I started with the School of Healing Arts at The Estuary in 1994 – the first class; H1 - Auric Healing (it was called ‘Finding Your Gifts’). It was to be an 8 week course. I don’t remember the exact number there the first night; somewhere around 13? More?
By the second night of class, we had lost half. It wasn’t because of abilities or personalities – it was because it was clear from the first class that this was going to require a level of commitment that was larger than going to a series of lectures and remembering stuff. Three of us graduated in 1997.
This first class is why I persisted. I observed and experienced Susan - fully present and communicating with each person on levels I didn’t know anything about but were very familiar – familiar in a cellular, beyond-knowing, tickling a part of me that hadn’t shown her face to the world in a long long time – and I wanted more!

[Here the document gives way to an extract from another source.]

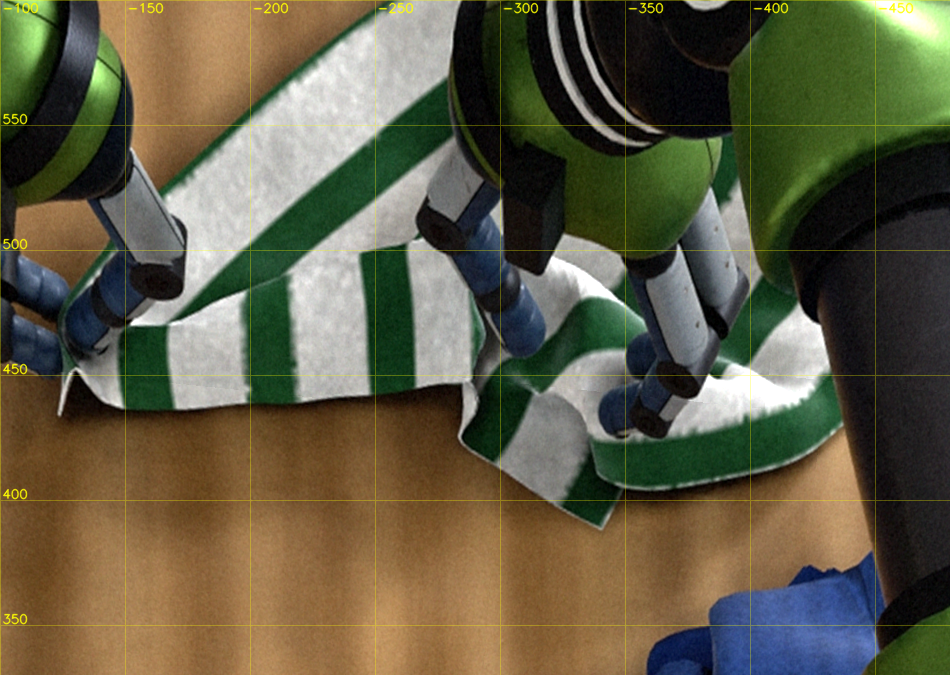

Starting a journey that seems universally human but only done by choice – a mythological symbolic transforming uncontrollable journey that I had hungered for a long long time.

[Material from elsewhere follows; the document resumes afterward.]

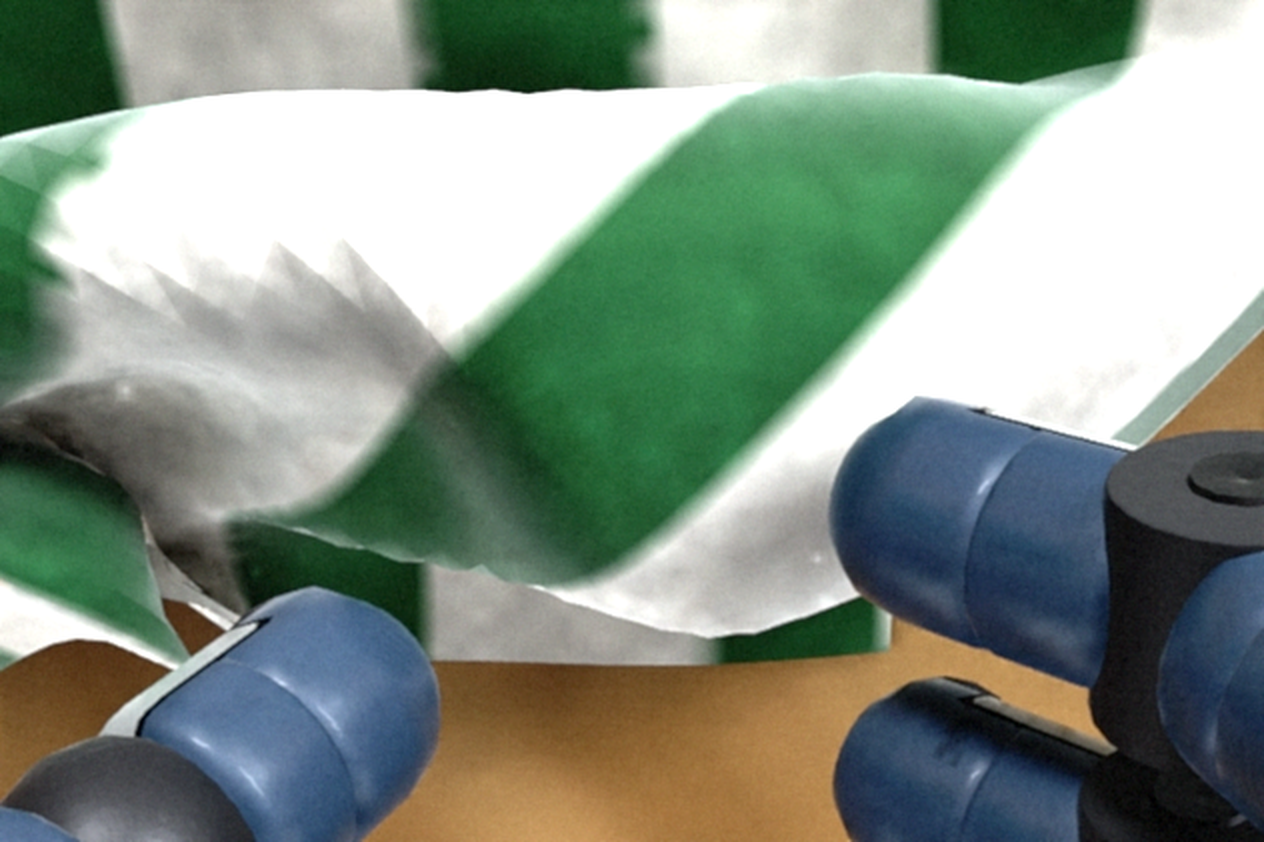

The first year was exhausting but sparkly – so much to take in, such an amazing world.
The second year was like dropping a precious thing into moving water and having to dive deep, sightless, just feeling the mud and the ooze and then grasping it, bringing it to the surface, polishing it and dropping it again.
The third year I began to feel precious and started the tadpole journey of swimming in muddy water, but I find longer moments of enjoying the swim – every sensation experienced is my life – precious.

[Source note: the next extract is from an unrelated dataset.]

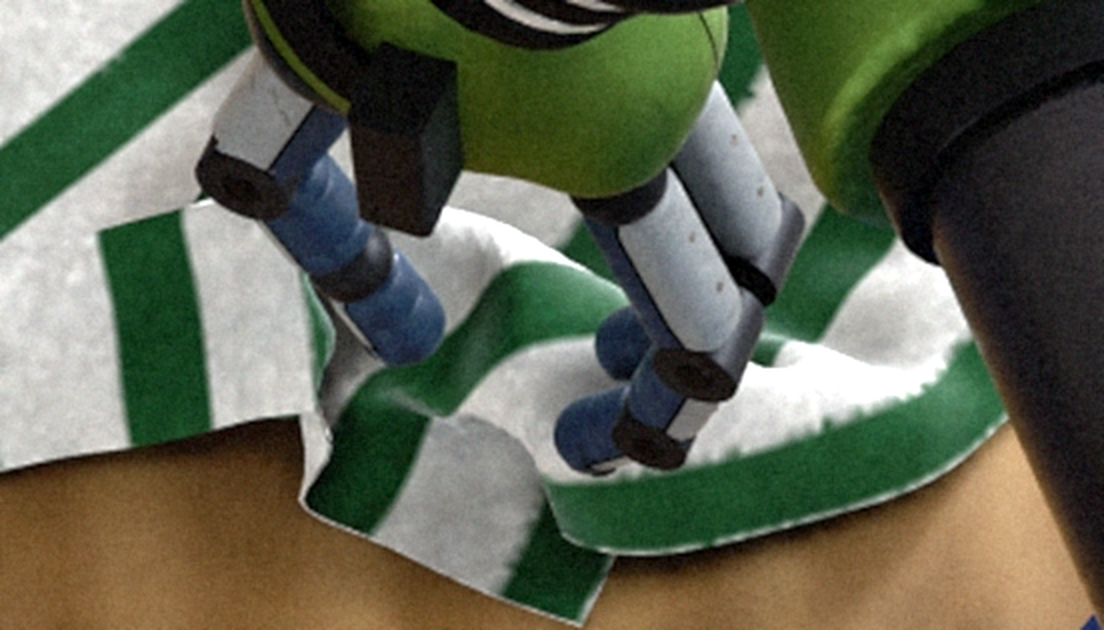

In writing my vows, I retrieved a quote from a book that I first read many years ago, but have reread many times – ‘The Fifth Sacred Thing’ (fire, air, water, earth, spirit)
The essence of the quote is “I thought being a healer meant giving and giving, but I have come to understand that to be a healer is to fill myself up until I overflow into my life”.
Embracing this quote into my life has been transformative, challenging, rewarding, painful and joyful – sometimes all at the same time/space.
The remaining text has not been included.